A Kubernetes cluster is a set of node machines for running containerized applications. You can visualize a Kubernetes cluster as two parts: the control plane and the compute machines, or nodes. Each node is its own Linux® environment, and could be either a physical or virtual machine. Each node runs pods, which are made up of containers.
The Kubernetes API (application programming interface) is the front end of the Kubernetes control plane and is how users interact with their Kubernetes cluster. The API server determines if a request is valid and then processes it.
The Kubernetes API is the interface used to manage, create, and configure Kubernetes clusters. It's how the users, external components, and parts of your cluster all communicate with each other.
This quick Kubernetes tutorial shows you how to create a cluster and deploy an application.

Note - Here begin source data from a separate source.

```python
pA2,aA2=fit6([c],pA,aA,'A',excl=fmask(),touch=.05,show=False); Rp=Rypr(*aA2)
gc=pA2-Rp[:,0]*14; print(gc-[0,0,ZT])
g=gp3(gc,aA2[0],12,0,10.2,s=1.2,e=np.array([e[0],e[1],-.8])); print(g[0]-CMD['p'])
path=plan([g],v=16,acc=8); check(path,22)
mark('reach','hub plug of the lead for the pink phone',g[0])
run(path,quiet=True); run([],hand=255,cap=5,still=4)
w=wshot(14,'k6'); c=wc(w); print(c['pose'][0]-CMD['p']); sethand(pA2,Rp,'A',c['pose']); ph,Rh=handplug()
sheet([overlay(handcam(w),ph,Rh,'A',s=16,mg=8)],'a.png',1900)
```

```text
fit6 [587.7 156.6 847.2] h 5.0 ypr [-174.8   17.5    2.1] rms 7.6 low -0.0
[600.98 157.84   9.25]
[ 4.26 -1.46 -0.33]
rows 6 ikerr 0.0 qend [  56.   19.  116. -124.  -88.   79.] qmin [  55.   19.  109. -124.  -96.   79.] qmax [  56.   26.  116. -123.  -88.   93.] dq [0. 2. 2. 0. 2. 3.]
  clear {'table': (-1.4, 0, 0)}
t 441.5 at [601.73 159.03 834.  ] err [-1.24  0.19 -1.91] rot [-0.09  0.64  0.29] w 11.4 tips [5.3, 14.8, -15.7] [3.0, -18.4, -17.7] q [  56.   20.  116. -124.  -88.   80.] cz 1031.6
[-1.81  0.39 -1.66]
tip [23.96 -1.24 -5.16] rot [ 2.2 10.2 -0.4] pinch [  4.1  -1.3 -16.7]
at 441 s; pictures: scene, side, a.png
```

Other pieces of a Kubernetes cluster
Nodes:
These machines perform the requested tasks assigned by the control plane.
Pod:
A set of 1 or more containers deployed to a single node. A pod is the smallest and simplest Kubernetes object.
Service:
A way to expose an application running on a set of pods as a network service. This decouples work definitions from the pods.
Kubectl:
The command line interface where you can manage your Kubernetes cluster. Learn basic kubectl and Helm commands for beginners.
kubelet:
A tiny application located within each node that communicates with the control plane. The kublet makes sure containers are running in a pod.
If you’re ready to get started with Kubernetes for yourself, Minikube is an open source tool that allows you to set up a local Kubernetes cluster so you can try out Kubernetes from a laptop.
How Kubernetes works
Kubernetes works based on defined state and actual state. Kubernetes objects represent the state of a cluster and tell Kubernetes what you want the workload to look like.

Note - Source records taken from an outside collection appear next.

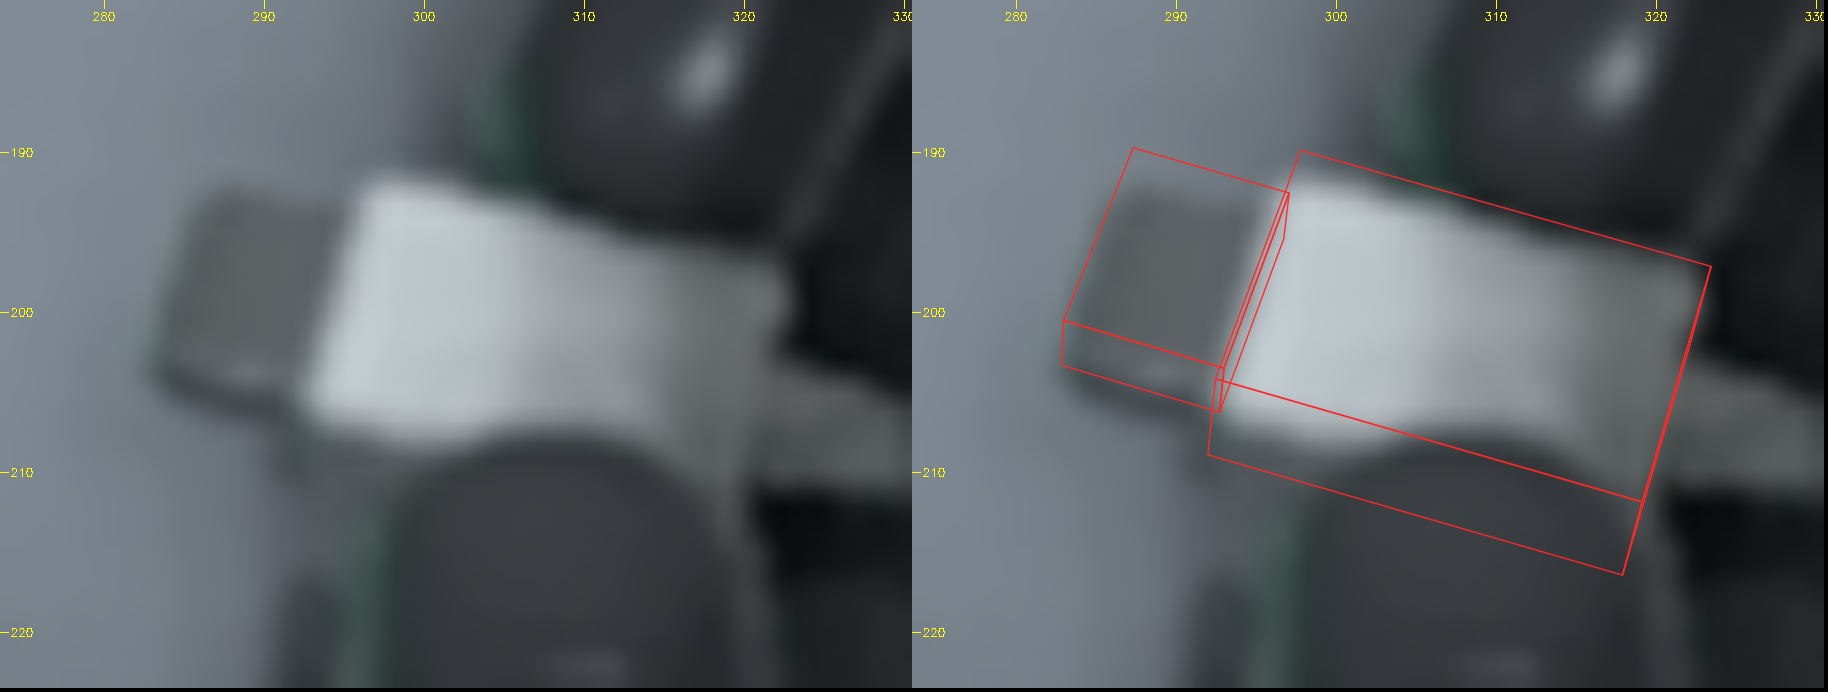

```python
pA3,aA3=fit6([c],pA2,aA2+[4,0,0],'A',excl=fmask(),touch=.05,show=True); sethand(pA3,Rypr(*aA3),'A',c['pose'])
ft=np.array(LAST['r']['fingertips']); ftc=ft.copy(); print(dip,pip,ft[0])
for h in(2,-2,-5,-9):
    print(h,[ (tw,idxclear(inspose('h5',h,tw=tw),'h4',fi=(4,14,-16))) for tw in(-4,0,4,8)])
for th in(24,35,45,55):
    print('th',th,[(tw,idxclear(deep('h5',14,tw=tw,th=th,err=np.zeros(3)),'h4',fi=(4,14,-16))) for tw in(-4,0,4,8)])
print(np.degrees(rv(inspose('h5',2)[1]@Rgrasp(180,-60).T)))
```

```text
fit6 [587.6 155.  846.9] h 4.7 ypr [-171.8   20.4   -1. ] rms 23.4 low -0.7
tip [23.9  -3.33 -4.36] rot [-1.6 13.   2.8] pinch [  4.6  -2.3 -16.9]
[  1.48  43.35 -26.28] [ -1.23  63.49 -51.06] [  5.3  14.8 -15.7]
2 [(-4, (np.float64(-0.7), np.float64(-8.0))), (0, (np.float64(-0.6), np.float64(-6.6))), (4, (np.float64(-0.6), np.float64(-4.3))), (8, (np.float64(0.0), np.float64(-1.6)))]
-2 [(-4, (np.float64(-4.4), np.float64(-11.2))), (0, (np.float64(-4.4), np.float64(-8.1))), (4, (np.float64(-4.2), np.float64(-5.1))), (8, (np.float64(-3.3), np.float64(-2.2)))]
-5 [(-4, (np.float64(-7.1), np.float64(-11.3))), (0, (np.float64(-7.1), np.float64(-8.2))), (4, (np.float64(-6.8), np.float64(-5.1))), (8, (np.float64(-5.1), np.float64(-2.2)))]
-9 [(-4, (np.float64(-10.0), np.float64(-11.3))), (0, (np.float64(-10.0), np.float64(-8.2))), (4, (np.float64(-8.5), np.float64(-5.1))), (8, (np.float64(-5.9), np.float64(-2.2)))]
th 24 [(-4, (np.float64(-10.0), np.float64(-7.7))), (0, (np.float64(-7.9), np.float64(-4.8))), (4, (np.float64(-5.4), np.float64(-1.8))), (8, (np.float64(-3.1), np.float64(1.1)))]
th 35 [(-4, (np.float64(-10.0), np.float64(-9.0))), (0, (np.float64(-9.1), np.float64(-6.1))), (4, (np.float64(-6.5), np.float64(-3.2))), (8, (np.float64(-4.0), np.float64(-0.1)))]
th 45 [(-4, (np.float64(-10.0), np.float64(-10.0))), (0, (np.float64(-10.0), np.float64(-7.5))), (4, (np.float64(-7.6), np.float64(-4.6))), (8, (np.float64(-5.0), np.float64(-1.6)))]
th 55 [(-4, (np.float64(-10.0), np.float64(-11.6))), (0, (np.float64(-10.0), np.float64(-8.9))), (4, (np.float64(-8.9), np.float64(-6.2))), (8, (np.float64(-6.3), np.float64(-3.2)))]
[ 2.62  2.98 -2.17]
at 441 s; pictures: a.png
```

Once an object has been created and defined, Kubernetes works to make sure that the object always exists.
Controllers actively manage the state of Kubernetes objects and work to make changes that move the cluster from its current state to the desired state.

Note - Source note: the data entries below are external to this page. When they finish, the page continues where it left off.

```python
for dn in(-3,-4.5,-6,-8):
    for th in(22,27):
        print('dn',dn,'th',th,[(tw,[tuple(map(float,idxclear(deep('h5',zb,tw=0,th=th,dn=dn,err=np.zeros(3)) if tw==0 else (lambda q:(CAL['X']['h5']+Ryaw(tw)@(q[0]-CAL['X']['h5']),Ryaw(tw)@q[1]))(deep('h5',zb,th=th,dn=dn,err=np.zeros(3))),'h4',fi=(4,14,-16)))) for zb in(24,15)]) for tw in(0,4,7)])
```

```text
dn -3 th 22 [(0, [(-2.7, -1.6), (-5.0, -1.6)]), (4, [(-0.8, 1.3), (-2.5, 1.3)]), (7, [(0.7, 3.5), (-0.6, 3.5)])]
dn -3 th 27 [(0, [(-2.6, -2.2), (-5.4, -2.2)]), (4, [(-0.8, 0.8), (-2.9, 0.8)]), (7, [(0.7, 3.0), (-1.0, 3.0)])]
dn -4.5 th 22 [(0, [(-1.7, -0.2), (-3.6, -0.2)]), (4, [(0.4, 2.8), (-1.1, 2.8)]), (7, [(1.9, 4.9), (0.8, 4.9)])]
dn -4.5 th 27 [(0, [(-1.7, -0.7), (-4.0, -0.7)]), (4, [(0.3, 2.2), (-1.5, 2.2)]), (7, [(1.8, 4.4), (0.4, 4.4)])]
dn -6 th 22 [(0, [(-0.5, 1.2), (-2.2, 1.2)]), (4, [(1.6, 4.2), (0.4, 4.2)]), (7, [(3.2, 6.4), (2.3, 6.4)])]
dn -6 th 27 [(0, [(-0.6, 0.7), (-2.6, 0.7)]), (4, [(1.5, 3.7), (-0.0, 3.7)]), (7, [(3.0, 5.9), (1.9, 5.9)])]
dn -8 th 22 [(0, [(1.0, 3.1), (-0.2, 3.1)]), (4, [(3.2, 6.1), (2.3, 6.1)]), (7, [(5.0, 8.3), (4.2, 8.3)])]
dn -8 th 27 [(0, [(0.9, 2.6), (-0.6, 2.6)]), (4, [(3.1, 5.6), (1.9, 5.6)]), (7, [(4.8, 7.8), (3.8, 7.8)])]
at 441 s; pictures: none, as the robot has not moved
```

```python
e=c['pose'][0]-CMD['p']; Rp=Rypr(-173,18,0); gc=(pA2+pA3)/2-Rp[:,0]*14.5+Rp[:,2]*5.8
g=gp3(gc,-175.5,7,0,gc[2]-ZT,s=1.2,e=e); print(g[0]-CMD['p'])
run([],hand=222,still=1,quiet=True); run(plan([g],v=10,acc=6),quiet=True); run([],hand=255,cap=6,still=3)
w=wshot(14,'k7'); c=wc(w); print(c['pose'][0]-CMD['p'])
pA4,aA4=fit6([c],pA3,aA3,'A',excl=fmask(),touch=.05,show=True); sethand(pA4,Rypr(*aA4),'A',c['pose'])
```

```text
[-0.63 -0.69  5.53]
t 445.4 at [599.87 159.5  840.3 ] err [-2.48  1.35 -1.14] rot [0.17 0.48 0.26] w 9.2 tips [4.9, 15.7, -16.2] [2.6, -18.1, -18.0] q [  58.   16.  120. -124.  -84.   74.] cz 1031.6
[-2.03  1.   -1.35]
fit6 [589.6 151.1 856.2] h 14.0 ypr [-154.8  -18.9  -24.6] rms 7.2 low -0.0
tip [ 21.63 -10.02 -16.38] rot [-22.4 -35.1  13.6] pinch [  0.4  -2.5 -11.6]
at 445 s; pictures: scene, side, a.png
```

Developers or sysadmins specify the defined state using the YAML or JSON files they submit to the Kubernetes API. Kubernetes uses a controller to analyze the difference between the new defined state and the actual state in the cluster.
The desired state of a Kubernetes cluster defines which applications or other workloads should be running, along with which container images they use, which resources should be made available to them, and other configuration details.
Configuration data and information about the state of the cluster lives in etcd, a key-value store database. Fault-tolerant and distributed, etcd is designed to be the ultimate source of truth about your cluster.
Kubernetes will automatically manage your cluster to match the desired state. Controllers usually do this by sending messages to the API server that result in the needed changes, and some Kubernetes resources have built-in controllers.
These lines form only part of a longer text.